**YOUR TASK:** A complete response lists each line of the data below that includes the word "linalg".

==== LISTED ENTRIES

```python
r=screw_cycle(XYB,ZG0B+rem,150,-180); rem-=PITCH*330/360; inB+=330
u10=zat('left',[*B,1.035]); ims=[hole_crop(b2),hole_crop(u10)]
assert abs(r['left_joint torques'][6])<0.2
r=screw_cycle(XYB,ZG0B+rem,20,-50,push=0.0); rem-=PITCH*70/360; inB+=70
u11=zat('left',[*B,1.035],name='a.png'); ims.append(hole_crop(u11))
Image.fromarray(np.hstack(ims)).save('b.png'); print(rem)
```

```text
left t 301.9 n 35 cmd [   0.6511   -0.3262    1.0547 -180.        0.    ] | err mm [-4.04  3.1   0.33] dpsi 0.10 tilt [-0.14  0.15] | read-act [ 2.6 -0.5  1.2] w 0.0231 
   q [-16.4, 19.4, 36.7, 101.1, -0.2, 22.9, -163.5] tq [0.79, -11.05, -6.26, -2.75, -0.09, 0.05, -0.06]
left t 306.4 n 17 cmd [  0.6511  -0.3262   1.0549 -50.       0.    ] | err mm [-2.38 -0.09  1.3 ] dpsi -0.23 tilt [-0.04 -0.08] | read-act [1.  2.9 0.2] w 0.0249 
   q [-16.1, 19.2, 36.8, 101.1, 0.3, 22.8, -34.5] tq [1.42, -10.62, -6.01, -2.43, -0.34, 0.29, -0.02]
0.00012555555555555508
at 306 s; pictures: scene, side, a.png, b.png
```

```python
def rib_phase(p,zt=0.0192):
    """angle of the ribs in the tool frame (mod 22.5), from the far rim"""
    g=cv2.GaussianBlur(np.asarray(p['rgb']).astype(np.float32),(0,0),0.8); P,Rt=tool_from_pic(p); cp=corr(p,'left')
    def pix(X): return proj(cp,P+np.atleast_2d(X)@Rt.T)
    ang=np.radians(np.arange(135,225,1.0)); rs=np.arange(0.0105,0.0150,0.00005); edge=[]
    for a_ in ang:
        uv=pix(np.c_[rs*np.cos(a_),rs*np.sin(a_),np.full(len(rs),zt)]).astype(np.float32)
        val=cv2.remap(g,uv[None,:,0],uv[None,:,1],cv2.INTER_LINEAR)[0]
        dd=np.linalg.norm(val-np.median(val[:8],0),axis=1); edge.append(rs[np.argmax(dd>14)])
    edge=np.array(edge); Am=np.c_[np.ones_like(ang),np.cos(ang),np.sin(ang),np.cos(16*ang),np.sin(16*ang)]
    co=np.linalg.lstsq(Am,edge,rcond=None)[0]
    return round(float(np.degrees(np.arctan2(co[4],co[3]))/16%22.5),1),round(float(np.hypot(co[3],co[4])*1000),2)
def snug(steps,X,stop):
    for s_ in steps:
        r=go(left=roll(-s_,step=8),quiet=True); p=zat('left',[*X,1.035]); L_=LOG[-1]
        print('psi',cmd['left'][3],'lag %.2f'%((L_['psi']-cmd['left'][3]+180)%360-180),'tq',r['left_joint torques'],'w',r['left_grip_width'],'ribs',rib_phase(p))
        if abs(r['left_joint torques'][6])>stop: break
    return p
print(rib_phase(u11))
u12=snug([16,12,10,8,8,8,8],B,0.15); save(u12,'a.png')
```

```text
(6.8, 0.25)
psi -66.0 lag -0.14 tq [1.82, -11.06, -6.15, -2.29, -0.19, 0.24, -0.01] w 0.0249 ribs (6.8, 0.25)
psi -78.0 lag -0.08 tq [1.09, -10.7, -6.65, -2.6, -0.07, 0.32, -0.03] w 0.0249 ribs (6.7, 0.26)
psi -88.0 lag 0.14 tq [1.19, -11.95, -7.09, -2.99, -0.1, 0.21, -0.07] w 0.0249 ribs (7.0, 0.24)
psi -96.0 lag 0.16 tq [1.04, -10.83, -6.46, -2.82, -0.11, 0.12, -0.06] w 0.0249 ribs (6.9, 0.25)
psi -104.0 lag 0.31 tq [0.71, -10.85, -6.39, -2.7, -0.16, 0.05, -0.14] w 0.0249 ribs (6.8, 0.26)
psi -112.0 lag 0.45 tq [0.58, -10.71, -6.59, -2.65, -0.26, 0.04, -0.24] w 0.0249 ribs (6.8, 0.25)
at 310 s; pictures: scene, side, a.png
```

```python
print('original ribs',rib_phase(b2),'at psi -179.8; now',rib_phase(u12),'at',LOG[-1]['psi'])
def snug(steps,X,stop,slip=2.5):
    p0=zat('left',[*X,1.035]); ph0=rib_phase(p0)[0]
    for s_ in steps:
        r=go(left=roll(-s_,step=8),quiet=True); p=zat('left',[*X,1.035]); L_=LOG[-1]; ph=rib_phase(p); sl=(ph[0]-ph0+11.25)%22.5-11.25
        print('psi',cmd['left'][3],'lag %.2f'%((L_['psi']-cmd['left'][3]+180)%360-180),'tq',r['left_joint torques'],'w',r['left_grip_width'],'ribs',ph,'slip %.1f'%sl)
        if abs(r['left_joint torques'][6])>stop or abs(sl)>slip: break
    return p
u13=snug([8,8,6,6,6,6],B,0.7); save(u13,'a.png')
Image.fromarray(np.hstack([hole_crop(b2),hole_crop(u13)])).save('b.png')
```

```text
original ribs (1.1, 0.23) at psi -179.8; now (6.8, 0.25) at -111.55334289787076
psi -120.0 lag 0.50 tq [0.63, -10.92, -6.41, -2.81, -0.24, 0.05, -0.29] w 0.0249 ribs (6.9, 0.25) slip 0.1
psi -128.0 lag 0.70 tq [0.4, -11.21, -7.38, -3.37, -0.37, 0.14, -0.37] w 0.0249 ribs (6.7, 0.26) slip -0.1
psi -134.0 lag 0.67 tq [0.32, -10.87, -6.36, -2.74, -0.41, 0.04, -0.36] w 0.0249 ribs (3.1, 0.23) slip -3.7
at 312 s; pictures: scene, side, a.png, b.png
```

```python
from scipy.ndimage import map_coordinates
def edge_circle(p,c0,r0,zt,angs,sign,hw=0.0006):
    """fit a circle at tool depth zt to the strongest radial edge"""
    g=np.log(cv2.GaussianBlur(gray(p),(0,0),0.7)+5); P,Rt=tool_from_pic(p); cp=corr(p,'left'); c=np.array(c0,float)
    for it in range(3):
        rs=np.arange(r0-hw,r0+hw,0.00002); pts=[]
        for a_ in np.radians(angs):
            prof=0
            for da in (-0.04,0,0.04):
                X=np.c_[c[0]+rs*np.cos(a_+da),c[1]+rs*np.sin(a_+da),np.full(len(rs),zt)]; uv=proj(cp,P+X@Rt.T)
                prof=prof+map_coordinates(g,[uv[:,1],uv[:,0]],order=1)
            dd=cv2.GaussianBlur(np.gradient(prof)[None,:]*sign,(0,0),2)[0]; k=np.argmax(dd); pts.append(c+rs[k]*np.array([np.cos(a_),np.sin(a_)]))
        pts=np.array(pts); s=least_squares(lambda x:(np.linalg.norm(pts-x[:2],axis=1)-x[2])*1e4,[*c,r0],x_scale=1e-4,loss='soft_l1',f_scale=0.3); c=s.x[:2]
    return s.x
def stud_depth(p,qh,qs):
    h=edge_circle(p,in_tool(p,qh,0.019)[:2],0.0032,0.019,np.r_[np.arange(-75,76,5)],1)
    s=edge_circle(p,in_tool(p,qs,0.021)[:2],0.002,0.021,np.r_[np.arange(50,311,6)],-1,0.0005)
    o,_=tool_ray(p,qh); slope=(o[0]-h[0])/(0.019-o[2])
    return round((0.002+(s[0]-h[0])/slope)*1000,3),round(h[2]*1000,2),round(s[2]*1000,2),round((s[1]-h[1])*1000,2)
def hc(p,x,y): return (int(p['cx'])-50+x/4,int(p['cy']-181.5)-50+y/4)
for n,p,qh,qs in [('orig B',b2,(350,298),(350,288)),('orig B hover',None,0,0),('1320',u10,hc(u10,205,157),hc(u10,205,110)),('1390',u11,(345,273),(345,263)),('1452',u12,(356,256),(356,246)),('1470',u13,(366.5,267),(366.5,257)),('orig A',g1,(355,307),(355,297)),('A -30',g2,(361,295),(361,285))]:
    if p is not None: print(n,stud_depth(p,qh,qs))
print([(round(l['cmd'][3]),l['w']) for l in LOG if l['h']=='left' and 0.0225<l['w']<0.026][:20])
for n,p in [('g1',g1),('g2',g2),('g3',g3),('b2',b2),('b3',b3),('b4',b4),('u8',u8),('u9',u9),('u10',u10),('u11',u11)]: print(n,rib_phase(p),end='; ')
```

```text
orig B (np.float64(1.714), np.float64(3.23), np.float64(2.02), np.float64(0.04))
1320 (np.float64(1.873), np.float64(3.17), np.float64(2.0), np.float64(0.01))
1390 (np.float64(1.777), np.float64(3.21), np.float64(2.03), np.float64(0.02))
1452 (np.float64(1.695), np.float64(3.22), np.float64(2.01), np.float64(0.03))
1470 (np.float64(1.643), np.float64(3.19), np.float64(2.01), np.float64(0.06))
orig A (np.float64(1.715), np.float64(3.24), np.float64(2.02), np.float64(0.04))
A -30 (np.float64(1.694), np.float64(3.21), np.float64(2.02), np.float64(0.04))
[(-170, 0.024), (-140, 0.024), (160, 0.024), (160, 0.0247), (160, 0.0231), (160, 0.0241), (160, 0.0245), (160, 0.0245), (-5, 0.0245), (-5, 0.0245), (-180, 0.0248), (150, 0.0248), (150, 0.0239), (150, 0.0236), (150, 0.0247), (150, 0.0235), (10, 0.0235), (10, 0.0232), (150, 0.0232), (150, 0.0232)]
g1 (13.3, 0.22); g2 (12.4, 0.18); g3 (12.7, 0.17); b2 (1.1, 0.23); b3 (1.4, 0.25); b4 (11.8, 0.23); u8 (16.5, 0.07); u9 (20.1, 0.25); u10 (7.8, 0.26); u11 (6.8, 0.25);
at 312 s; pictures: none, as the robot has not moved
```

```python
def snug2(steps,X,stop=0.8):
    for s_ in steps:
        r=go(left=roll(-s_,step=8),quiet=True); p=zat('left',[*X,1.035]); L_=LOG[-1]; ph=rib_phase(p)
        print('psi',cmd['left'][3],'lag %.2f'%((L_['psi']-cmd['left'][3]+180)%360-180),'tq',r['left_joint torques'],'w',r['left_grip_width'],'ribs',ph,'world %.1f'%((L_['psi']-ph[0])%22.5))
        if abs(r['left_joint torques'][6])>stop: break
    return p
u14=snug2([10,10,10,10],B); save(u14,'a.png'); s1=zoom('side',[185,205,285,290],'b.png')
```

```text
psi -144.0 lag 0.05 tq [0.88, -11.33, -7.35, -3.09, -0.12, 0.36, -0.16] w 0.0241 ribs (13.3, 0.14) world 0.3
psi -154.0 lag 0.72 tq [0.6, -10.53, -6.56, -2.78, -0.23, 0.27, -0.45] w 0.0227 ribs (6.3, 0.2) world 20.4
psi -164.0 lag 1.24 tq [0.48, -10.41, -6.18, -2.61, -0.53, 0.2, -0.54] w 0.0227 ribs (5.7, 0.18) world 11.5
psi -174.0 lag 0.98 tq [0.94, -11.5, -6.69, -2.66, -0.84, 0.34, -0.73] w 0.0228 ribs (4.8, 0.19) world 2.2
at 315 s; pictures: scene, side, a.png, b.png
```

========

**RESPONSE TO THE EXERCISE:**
        dd=np.linalg.norm(val-np.median(val[:8],0),axis=1); edge.append(rs[np.argmax(dd>14)])
    co=np.linalg.lstsq(Am,edge,rcond=None)[0]
        pts=np.array(pts); s=least_squares(lambda x:(np.linalg.norm(pts-x[:2],axis=1)-x[2])*1e4,[*c,r0],x_scale=1e-4,loss='soft_l1',f_scale=0.3); c=s.x[:2]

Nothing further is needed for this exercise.